There are literally trillions (1000 billion = 1 trillion) of dollars “out there” in the world economy, circulating from country to country, in payment for goods and services. The holders of those dollars, China, Russia, Iran as well as Europeans, Japan and others would be shooting themselves in the foot by dumping their reserves on the market in a massive “currency bomb”..............
It’s all about oil. When you import as much oil as we do, you’ve gotta expect to have a trade imbalance, and that depresses the value of the dollar overseas.
But the irony is that they are in as much of a fix as we are. If they stop selling to us, they lose their best customer.
This is one reason there are those out there that say this is exactly what some in Washington want.
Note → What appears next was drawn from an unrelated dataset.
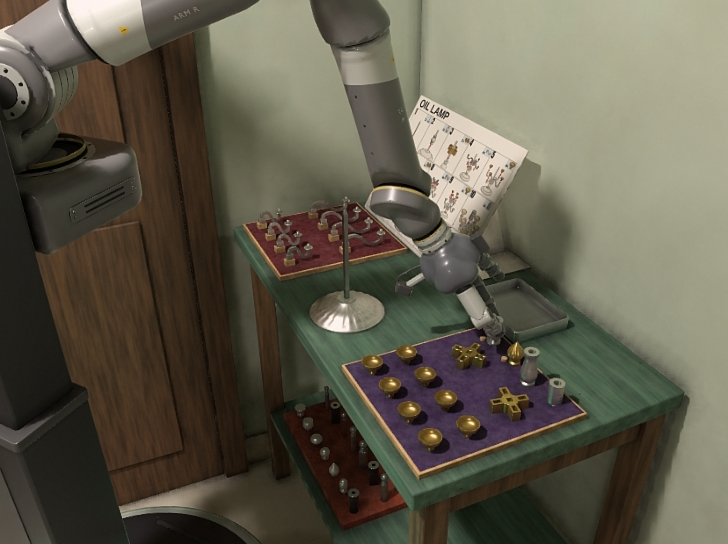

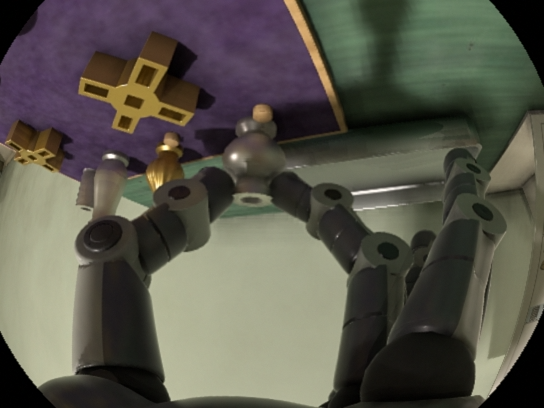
When it gets real bad, they will be recommending the NAU and the conversion to the Amero. I believe it’s an underlying plan that we are not being told about.
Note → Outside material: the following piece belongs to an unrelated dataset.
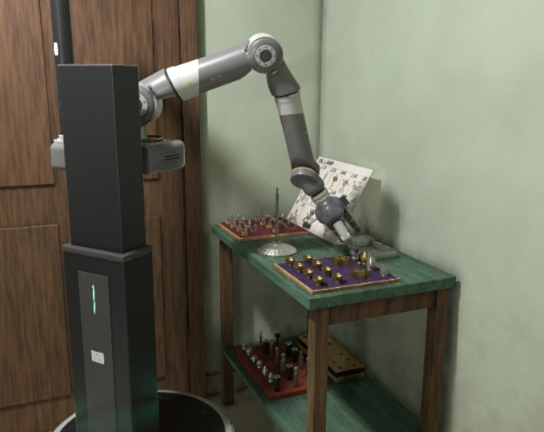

>> The holders of those dollars, China, Russia, Iran as well as Europeans, Japan and others would be shooting themselves in the foot
Yeah, kinda like strapping your “currency bomb” to your chest... then detonating it inside your mosque during Friday prayers.
Keep an eye on Soros. He darn near brought the Pound Sterling down some years ago....
Bernake should have raised when he lowered. There is no correction for those companies that loaned money to every Tom, Dick, and Harry out there and they were spared having to pay the pipe by being allowed to continue the Ponzi scheme they have going.
However bad the dollar gets it will still be much better than all of the currency south of the border down to Tierra Del Fuego.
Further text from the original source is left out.